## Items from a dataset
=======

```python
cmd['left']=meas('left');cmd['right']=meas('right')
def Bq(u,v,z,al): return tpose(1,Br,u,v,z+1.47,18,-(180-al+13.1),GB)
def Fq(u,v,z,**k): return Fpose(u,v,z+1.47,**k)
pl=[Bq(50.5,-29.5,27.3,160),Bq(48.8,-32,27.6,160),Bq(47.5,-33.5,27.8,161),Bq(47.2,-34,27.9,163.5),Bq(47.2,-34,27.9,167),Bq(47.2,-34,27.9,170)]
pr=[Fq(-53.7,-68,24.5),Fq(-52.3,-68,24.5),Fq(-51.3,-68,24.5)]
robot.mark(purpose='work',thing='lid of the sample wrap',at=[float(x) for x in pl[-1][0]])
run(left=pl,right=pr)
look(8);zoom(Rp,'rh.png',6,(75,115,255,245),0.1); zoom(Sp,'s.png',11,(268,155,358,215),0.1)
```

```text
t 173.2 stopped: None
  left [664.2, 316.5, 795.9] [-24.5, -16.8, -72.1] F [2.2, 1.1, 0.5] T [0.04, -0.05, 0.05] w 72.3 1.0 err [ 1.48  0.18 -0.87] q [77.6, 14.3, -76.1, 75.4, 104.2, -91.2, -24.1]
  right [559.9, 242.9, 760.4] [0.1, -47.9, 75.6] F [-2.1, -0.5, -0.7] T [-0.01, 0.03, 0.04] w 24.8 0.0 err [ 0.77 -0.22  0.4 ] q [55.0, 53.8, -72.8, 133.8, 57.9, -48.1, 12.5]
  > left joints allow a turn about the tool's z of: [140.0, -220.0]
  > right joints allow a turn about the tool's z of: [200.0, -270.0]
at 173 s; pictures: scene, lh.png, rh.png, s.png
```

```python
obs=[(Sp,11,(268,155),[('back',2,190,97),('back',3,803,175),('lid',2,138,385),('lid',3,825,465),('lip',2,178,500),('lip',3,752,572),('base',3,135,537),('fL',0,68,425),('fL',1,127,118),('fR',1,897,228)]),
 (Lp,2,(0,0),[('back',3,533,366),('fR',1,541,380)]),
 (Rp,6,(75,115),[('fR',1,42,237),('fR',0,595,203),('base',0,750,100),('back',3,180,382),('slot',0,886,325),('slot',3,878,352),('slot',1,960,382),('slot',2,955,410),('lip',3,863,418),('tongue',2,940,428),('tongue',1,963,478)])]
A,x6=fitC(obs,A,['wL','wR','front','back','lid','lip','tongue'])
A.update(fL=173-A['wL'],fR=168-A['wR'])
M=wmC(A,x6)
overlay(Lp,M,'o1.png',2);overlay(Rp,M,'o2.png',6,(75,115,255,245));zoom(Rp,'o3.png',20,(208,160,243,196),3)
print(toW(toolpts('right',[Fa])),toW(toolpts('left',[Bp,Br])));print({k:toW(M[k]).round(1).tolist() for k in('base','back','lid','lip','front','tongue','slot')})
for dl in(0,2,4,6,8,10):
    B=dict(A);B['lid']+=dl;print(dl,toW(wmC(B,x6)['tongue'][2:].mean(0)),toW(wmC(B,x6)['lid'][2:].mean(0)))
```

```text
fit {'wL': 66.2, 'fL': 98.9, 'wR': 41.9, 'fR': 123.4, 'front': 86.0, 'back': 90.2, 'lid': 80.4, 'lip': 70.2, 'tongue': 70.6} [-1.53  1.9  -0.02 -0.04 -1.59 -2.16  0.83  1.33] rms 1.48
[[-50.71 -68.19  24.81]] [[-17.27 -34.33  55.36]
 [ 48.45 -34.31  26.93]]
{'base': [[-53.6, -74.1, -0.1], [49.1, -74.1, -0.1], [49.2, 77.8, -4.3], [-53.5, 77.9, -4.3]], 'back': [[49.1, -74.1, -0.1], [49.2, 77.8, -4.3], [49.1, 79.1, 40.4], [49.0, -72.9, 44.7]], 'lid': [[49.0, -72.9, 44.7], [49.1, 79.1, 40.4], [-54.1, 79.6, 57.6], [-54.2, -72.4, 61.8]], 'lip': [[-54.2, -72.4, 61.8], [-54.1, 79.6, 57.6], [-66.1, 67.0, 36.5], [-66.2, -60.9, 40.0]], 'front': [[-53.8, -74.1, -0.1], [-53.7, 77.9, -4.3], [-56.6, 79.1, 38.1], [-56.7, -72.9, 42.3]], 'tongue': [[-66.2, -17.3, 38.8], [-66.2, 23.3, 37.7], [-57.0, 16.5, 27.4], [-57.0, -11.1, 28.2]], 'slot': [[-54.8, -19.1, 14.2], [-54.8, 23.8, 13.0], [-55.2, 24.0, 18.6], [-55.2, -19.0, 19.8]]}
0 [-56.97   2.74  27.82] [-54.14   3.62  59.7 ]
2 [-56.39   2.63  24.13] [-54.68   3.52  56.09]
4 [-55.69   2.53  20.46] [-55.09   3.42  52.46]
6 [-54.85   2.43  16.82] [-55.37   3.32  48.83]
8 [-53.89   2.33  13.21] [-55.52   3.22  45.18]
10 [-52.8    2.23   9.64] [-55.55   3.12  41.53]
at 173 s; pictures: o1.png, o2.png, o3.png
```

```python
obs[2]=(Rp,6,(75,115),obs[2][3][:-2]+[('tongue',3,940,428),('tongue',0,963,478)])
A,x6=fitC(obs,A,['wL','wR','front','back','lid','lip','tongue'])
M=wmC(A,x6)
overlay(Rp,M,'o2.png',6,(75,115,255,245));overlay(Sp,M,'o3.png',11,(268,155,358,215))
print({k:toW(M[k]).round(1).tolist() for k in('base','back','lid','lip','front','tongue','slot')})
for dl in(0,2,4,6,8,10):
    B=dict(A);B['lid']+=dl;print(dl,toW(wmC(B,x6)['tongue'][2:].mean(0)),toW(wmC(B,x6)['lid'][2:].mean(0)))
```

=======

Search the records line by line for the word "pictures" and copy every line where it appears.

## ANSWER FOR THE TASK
at 173 s; pictures: scene, lh.png, rh.png, s.png
at 173 s; pictures: o1.png, o2.png, o3.png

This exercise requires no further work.